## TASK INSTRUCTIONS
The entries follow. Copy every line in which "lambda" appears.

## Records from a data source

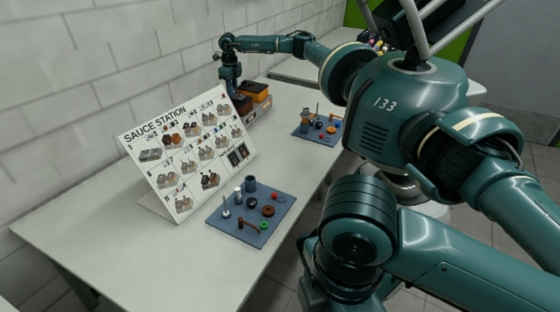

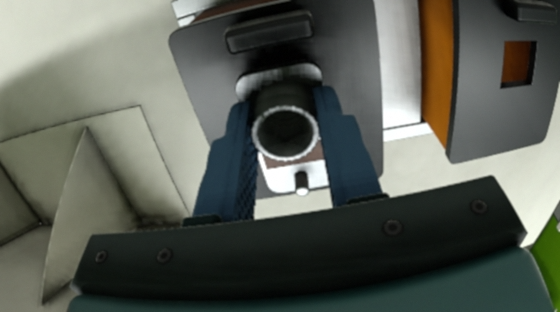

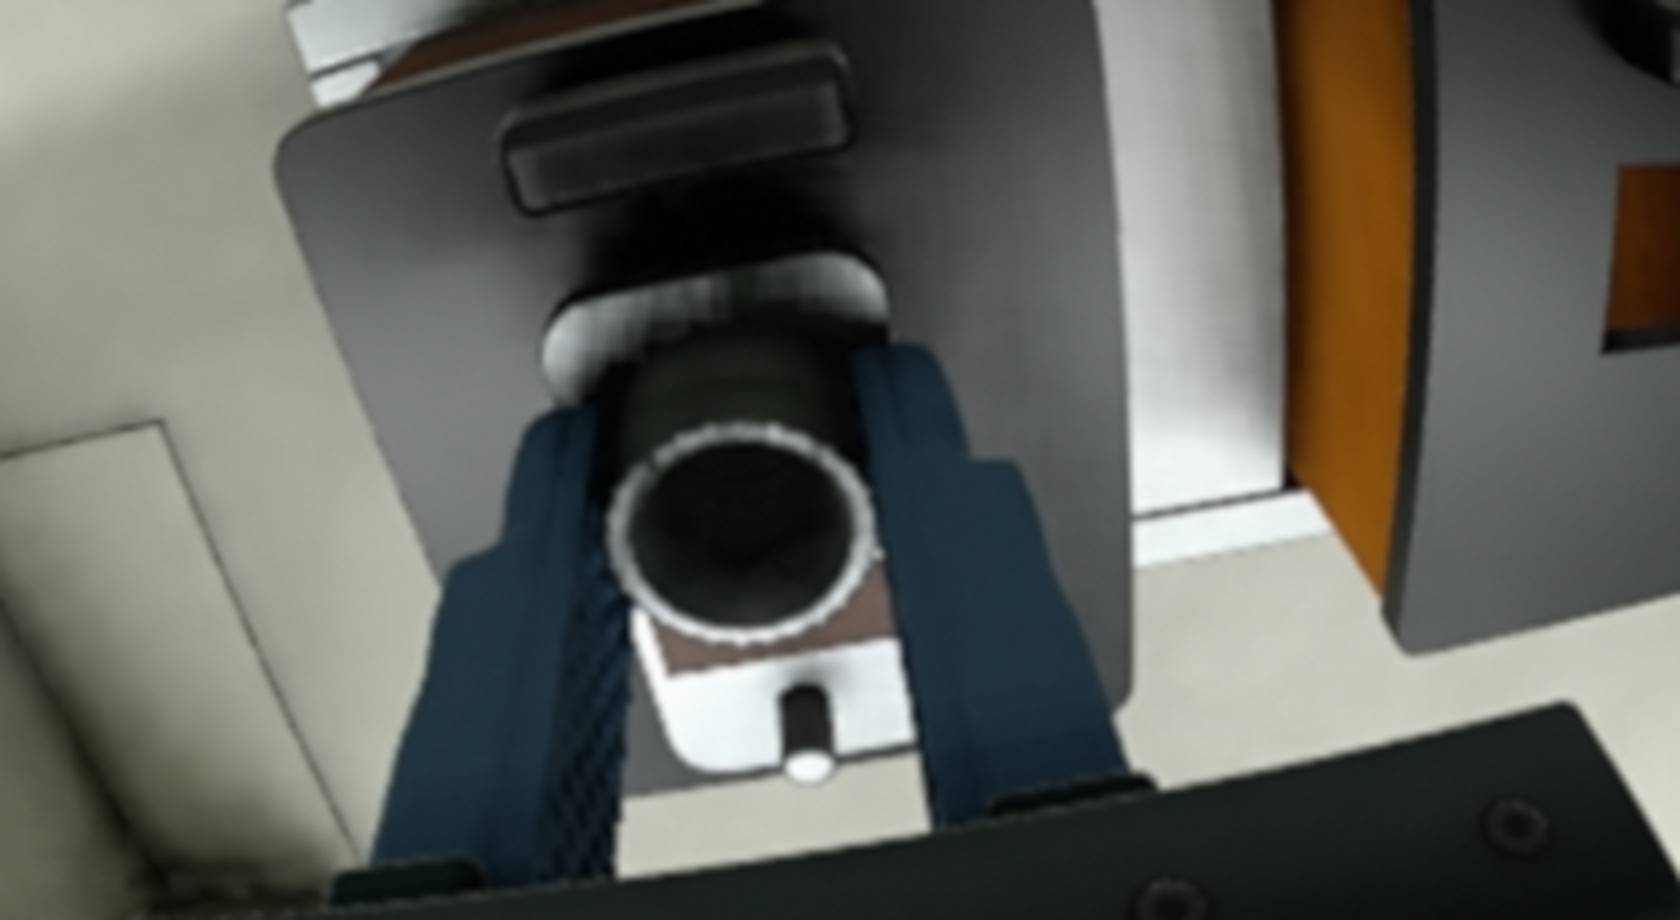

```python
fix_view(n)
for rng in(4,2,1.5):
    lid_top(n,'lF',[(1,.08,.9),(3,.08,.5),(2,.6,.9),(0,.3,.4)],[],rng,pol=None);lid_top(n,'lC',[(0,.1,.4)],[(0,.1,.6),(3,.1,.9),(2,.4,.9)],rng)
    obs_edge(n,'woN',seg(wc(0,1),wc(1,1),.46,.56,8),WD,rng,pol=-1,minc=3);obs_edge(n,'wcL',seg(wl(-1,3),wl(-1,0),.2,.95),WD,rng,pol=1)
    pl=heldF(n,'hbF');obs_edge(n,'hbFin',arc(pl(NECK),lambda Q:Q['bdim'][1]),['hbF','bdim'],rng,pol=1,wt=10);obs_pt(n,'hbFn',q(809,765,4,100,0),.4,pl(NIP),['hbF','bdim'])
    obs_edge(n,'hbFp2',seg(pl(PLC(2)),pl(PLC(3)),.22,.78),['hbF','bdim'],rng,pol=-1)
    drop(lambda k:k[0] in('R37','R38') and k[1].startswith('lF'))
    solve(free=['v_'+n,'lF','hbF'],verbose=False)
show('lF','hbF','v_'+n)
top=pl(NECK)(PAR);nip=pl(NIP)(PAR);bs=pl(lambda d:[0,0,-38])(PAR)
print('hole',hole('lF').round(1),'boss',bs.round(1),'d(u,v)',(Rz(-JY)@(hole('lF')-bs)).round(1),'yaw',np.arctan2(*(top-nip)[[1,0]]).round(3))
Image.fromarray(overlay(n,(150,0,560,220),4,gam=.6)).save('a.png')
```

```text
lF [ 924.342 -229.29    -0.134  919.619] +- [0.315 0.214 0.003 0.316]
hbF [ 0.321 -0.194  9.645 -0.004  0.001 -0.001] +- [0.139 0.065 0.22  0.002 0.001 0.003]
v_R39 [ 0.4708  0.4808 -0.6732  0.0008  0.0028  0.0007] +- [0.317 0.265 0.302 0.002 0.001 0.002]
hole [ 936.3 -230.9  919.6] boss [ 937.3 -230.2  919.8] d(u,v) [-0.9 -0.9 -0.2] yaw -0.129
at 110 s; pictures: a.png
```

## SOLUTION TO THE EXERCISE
    pl=heldF(n,'hbF');obs_edge(n,'hbFin',arc(pl(NECK),lambda Q:Q['bdim'][1]),['hbF','bdim'],rng,pol=1,wt=10);obs_pt(n,'hbFn',q(809,765,4,100,0),.4,pl(NIP),['hbF','bdim'])
    drop(lambda k:k[0] in('R37','R38') and k[1].startswith('lF'))
top=pl(NECK)(PAR);nip=pl(NIP)(PAR);bs=pl(lambda d:[0,0,-38])(PAR)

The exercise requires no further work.